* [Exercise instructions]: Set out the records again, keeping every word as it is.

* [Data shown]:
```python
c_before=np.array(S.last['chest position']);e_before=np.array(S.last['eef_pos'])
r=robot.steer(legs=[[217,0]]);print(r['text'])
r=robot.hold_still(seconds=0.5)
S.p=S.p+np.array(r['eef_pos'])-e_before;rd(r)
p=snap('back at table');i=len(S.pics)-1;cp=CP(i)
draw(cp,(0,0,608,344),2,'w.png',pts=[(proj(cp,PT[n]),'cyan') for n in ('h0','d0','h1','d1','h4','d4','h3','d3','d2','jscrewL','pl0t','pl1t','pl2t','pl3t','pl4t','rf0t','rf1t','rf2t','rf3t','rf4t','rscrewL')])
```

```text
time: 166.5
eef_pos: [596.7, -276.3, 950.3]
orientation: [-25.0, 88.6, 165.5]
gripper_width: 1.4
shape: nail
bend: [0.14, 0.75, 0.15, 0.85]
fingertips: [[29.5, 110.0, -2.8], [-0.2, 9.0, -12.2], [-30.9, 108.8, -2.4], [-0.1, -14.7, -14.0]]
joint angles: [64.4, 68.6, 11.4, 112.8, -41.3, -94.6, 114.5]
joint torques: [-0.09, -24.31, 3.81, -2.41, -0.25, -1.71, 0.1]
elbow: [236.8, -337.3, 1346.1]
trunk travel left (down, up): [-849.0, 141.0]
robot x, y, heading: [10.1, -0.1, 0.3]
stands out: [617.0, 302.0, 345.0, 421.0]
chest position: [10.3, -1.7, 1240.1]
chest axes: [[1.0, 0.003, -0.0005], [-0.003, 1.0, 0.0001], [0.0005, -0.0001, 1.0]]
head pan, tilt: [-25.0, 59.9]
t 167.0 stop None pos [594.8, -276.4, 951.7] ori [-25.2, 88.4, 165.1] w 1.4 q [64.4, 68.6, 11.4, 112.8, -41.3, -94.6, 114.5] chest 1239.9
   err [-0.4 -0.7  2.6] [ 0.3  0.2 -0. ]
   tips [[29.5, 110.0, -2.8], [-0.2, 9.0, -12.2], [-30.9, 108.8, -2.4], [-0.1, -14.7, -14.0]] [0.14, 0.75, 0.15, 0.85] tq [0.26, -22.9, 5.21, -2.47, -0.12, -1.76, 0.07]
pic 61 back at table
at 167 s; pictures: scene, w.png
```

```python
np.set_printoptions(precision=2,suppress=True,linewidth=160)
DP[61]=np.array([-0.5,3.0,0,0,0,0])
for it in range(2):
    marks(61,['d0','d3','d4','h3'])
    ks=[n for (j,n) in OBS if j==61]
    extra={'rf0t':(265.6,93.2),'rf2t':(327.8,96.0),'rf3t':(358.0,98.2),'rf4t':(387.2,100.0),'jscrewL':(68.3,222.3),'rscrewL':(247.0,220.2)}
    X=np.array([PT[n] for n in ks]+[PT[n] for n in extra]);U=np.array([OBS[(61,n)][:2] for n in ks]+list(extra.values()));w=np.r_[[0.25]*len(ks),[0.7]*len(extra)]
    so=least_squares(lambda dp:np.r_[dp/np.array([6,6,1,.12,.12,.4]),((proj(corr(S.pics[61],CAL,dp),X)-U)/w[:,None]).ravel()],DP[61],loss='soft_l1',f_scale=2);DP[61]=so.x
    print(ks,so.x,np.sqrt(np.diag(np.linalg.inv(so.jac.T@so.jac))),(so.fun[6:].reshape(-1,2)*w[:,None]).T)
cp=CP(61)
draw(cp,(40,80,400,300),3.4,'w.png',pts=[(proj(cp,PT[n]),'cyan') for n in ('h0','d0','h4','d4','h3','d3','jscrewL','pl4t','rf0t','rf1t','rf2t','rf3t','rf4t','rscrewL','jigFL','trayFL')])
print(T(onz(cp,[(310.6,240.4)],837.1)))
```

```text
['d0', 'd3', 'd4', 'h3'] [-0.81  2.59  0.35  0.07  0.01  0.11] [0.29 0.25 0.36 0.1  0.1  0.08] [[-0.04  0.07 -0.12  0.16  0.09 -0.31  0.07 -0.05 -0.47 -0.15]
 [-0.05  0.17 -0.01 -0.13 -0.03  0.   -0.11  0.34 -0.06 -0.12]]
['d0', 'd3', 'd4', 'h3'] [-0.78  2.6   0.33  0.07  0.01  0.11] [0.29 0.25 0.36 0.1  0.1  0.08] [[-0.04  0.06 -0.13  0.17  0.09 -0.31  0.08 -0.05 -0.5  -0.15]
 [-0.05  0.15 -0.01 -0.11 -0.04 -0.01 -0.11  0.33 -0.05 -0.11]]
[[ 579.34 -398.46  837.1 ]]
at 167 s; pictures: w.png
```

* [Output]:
```python
c_before=np.array(S.last['chest position']);e_before=np.array(S.last['eef_pos'])
r=robot.steer(legs=[[217,0]]);print(r['text'])
r=robot.hold_still(seconds=0.5)
S.p=S.p+np.array(r['eef_pos'])-e_before;rd(r)
p=snap('back at table');i=len(S.pics)-1;cp=CP(i)
draw(cp,(0,0,608,344),2,'w.png',pts=[(proj(cp,PT[n]),'cyan') for n in ('h0','d0','h1','d1','h4','d4','h3','d3','d2','jscrewL','pl0t','pl1t','pl2t','pl3t','pl4t','rf0t','rf1t','rf2t','rf3t','rf4t','rscrewL')])
```

```text
time: 166.5
eef_pos: [596.7, -276.3, 950.3]
orientation: [-25.0, 88.6, 165.5]
gripper_width: 1.4
shape: nail
bend: [0.14, 0.75, 0.15, 0.85]
fingertips: [[29.5, 110.0, -2.8], [-0.2, 9.0, -12.2], [-30.9, 108.8, -2.4], [-0.1, -14.7, -14.0]]
joint angles: [64.4, 68.6, 11.4, 112.8, -41.3, -94.6, 114.5]
joint torques: [-0.09, -24.31, 3.81, -2.41, -0.25, -1.71, 0.1]
elbow: [236.8, -337.3, 1346.1]
trunk travel left (down, up): [-849.0, 141.0]
robot x, y, heading: [10.1, -0.1, 0.3]
stands out: [617.0, 302.0, 345.0, 421.0]
chest position: [10.3, -1.7, 1240.1]
chest axes: [[1.0, 0.003, -0.0005], [-0.003, 1.0, 0.0001], [0.0005, -0.0001, 1.0]]
head pan, tilt: [-25.0, 59.9]
t 167.0 stop None pos [594.8, -276.4, 951.7] ori [-25.2, 88.4, 165.1] w 1.4 q [64.4, 68.6, 11.4, 112.8, -41.3, -94.6, 114.5] chest 1239.9
   err [-0.4 -0.7  2.6] [ 0.3  0.2 -0. ]
   tips [[29.5, 110.0, -2.8], [-0.2, 9.0, -12.2], [-30.9, 108.8, -2.4], [-0.1, -14.7, -14.0]] [0.14, 0.75, 0.15, 0.85] tq [0.26, -22.9, 5.21, -2.47, -0.12, -1.76, 0.07]
pic 61 back at table
at 167 s; pictures: scene, w.png
```

```python
np.set_printoptions(precision=2,suppress=True,linewidth=160)
DP[61]=np.array([-0.5,3.0,0,0,0,0])
for it in range(2):
    marks(61,['d0','d3','d4','h3'])
    ks=[n for (j,n) in OBS if j==61]
    extra={'rf0t':(265.6,93.2),'rf2t':(327.8,96.0),'rf3t':(358.0,98.2),'rf4t':(387.2,100.0),'jscrewL':(68.3,222.3),'rscrewL':(247.0,220.2)}
    X=np.array([PT[n] for n in ks]+[PT[n] for n in extra]);U=np.array([OBS[(61,n)][:2] for n in ks]+list(extra.values()));w=np.r_[[0.25]*len(ks),[0.7]*len(extra)]
    so=least_squares(lambda dp:np.r_[dp/np.array([6,6,1,.12,.12,.4]),((proj(corr(S.pics[61],CAL,dp),X)-U)/w[:,None]).ravel()],DP[61],loss='soft_l1',f_scale=2);DP[61]=so.x
    print(ks,so.x,np.sqrt(np.diag(np.linalg.inv(so.jac.T@so.jac))),(so.fun[6:].reshape(-1,2)*w[:,None]).T)
cp=CP(61)
draw(cp,(40,80,400,300),3.4,'w.png',pts=[(proj(cp,PT[n]),'cyan') for n in ('h0','d0','h4','d4','h3','d3','jscrewL','pl4t','rf0t','rf1t','rf2t','rf3t','rf4t','rscrewL','jigFL','trayFL')])
print(T(onz(cp,[(310.6,240.4)],837.1)))
```

```text
['d0', 'd3', 'd4', 'h3'] [-0.81  2.59  0.35  0.07  0.01  0.11] [0.29 0.25 0.36 0.1  0.1  0.08] [[-0.04  0.07 -0.12  0.16  0.09 -0.31  0.07 -0.05 -0.47 -0.15]
 [-0.05  0.17 -0.01 -0.13 -0.03  0.   -0.11  0.34 -0.06 -0.12]]
['d0', 'd3', 'd4', 'h3'] [-0.78  2.6   0.33  0.07  0.01  0.11] [0.29 0.25 0.36 0.1  0.1  0.08] [[-0.04  0.06 -0.13  0.17  0.09 -0.31  0.08 -0.05 -0.5  -0.15]
 [-0.05  0.15 -0.01 -0.11 -0.04 -0.01 -0.11  0.33 -0.05 -0.11]]
[[ 579.34 -398.46  837.1 ]]
at 167 s; pictures: w.png
```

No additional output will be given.